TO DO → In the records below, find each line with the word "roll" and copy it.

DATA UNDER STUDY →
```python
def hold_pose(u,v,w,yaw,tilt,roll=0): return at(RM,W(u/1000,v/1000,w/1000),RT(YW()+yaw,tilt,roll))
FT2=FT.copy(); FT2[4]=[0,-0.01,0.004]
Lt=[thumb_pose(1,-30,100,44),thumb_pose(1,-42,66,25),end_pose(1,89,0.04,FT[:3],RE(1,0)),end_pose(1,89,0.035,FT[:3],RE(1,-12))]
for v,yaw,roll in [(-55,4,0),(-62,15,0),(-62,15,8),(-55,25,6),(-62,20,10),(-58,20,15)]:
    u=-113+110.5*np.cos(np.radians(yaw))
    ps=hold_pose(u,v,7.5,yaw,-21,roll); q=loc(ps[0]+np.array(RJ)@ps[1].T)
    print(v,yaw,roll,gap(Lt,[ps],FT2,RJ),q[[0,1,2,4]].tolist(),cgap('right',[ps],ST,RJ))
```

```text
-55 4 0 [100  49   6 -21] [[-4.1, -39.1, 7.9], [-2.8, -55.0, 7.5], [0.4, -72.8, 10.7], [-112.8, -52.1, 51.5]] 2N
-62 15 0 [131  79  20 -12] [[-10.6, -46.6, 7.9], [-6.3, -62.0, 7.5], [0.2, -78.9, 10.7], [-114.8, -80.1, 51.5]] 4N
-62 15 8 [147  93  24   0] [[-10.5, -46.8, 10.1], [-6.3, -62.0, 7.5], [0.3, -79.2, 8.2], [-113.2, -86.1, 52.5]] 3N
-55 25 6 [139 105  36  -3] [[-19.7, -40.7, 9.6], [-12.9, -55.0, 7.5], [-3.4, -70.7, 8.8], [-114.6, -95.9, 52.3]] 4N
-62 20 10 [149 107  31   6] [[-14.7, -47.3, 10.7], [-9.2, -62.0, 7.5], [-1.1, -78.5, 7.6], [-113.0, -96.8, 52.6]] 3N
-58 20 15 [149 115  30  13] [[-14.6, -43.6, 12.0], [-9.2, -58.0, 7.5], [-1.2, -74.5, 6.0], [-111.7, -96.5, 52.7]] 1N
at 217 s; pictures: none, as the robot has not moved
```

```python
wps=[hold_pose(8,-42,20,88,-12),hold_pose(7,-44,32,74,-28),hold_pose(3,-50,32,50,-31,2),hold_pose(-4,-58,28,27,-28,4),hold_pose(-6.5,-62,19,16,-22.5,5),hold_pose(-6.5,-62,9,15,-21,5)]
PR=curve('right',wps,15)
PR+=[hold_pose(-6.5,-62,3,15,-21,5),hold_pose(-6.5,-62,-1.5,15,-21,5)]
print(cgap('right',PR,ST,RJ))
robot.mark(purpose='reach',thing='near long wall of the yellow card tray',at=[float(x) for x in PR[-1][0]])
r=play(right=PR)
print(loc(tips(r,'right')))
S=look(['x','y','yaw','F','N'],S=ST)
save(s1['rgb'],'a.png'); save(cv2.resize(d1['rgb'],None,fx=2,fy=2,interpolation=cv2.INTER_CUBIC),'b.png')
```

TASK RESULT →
def hold_pose(u,v,w,yaw,tilt,roll=0): return at(RM,W(u/1000,v/1000,w/1000),RT(YW()+yaw,tilt,roll))
for v,yaw,roll in [(-55,4,0),(-62,15,0),(-62,15,8),(-55,25,6),(-62,20,10),(-58,20,15)]:
    ps=hold_pose(u,v,7.5,yaw,-21,roll); q=loc(ps[0]+np.array(RJ)@ps[1].T)
    print(v,yaw,roll,gap(Lt,[ps],FT2,RJ),q[[0,1,2,4]].tolist(),cgap('right',[ps],ST,RJ))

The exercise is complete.